RE: Flow Control for

Those moves are typically dictated by the process/mechanical design engineer or customer, who see themselves as having expert knowledge...and frequently consult the controls programming group for their intimate knowledge.

Such issues are pointed out repeatedly during the course of the project by those who understand process dynamics, but there are some things you can only call out and you make sure your design is workable when in startup process is forced to modify the design.
There in lies the whole point, such idiocy manages to make the top dog look smart!

RE: Flow Control for

(OP)
I find FC at the beginning of the pipeline is the worst possible method. It is great for ensuring a pipeline has the best opportunity to run out dry.


RE: Flow Control for

(OP)
Seriously. Liquid transmission pipelines do not actually need flow control anywhere. They operate on a batch volume transfer basis, so are seldom if ever worried about maintaining any specific flow rate at any given point. Just move a volume from point A to B. The faster you can do it, the sooner you can do another one. Running a liquids pipeline to maximum flow rate is the only thing that makes sense.

Gas pipelines on the other hand do everything by flow rate control.


RE: Flow Control for

Quote (BigInch)

Liquid transmission pipelines do not actually need flow control anywhere.
When you say "liquid transmission pipelines" you do not include i.e. reactor feed pipelines, right? Because flow control is required there.

You mean just moving liquids e.g. from one tank to another?

RE: Flow Control for

(OP)
Sorry. Correct; not including any process feed, such as reactor feeds, cooling and heating systems, lube oil lines. I understand the need for specific rate control of chemical and thermal processes in those types of systems.

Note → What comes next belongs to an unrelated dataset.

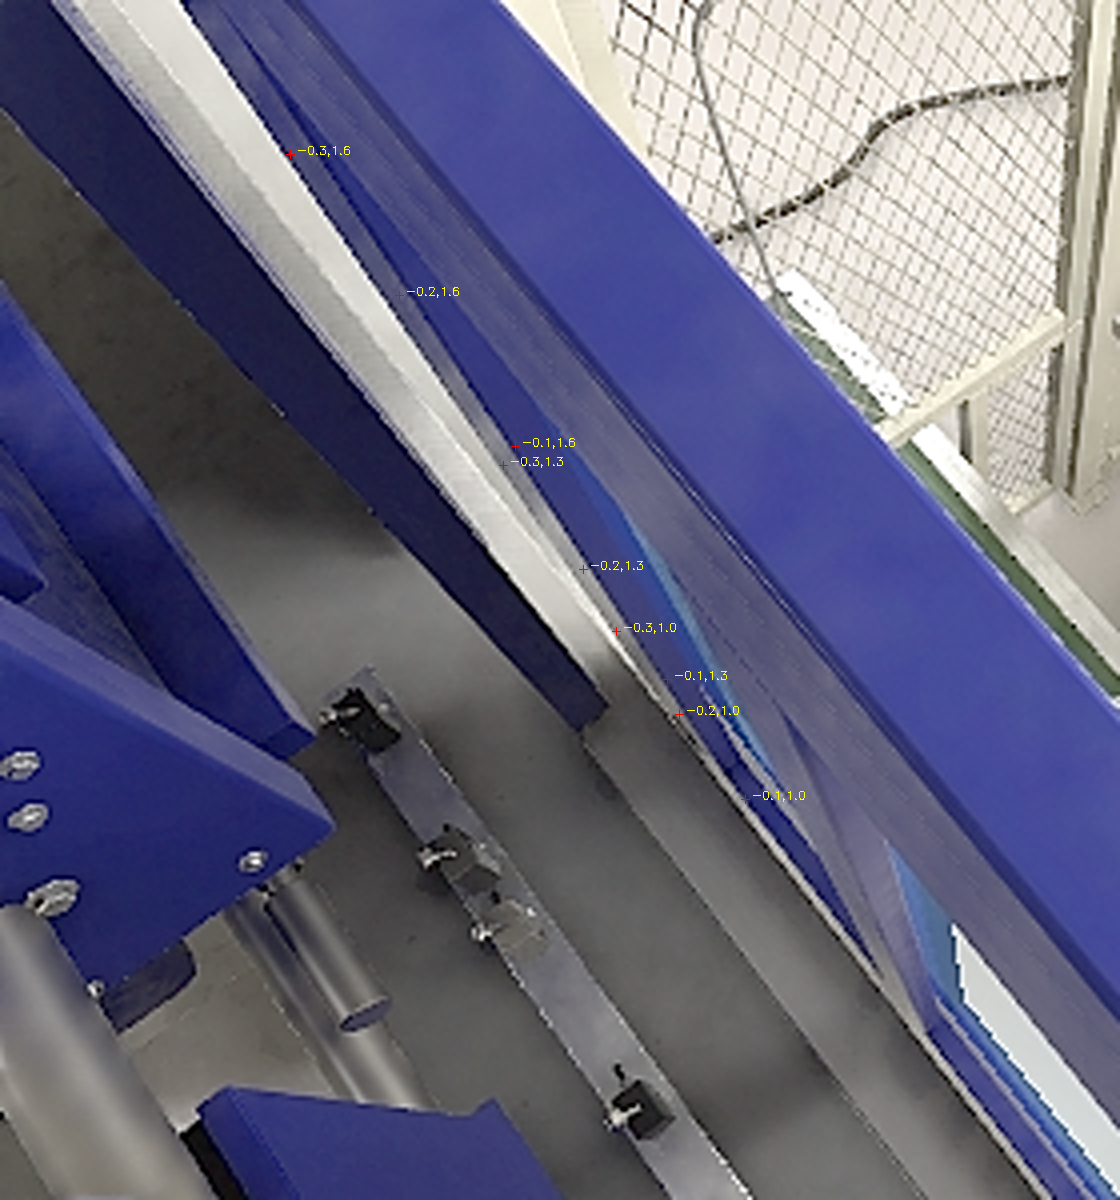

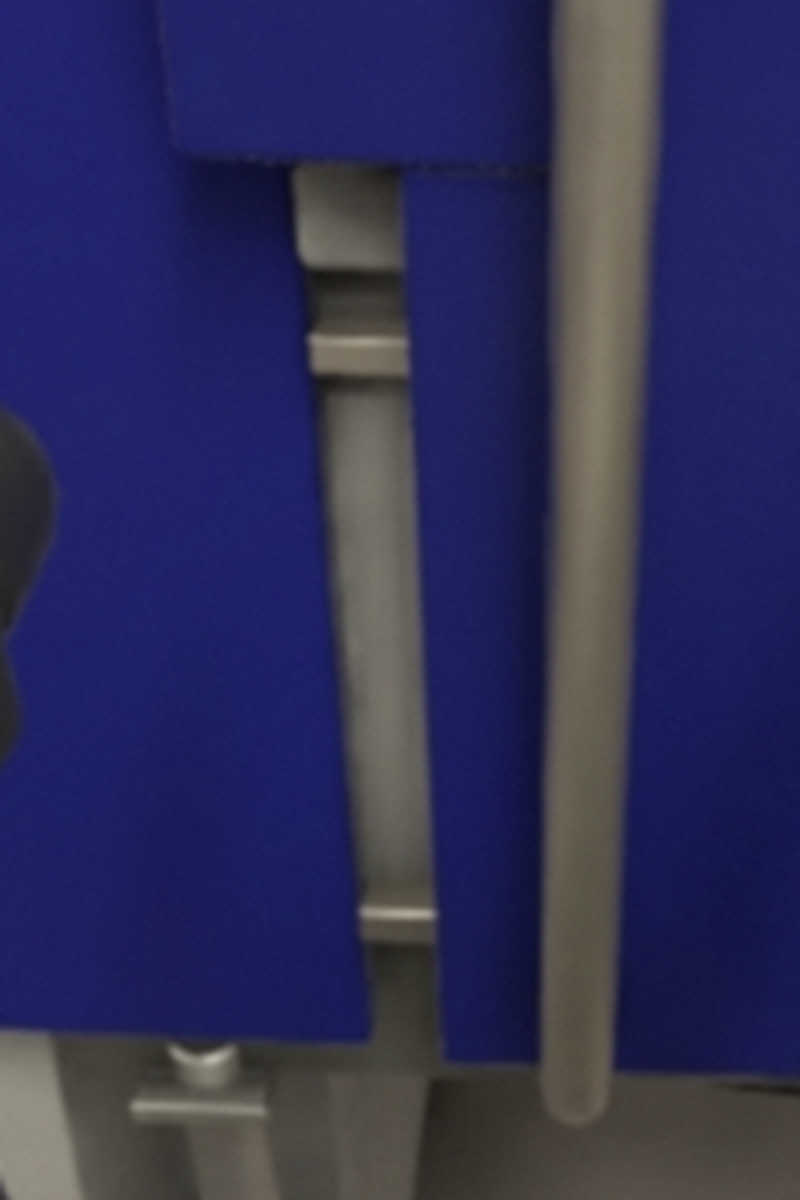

Basically tank to tank, cross country transfer of crude oil, gasoline, diesel, kerosene, LPGs.

As these companies do,

http://www.colpipe.com/home/about-colonial/system-...
http://www.transmountain.com/product-shipped-in-pi...


RE: Flow Control for

Some pipelines have pressure limits which must be observed. In some cases the pumps are capable of producing a discharge pressure higher than that limitation. If the pump is not on a VFD, then a regulating valve must be used.

RE: Flow Control for

(OP)
Absolutely, a relief valve and PCV, which generally at the scales I'm accustomed to, are far cheaper than VFDs, electric motor drives and the electric power generators to run them.


RE: Flow Control for

(OP)
The generators running on crude oil have a fuel to wire efficiency that hit far harder than the measly few % a VFD could ever save on the pumps.


RE: Flow Control for

I am working in Tank Farm project now, with total 44 Tank , and there is no flow control here,

customer designing that for process loading/unloading to or from ship/truck/main plant, they just maintain the pressure in the pipe-line.

as far as I know, flow control is not required if the process only for transmission the product,

RE: Flow Control for

(OP)
Excellent. I agree. If you simply keep pressures within high and low limits, you will be able to move far more products much faster. VFDs only slow you down. I'd rather run at the design flow / sweet spot, 24/7, valve wide open, pump at sync speed. If I can't, hopefully it won't be for long, so I don't mind a little inefficiency if I have to close a valve a little bit. What I don't want is somebody deciding to turn the flowrate down, walking off and running for the next couple of months at reduced capacity.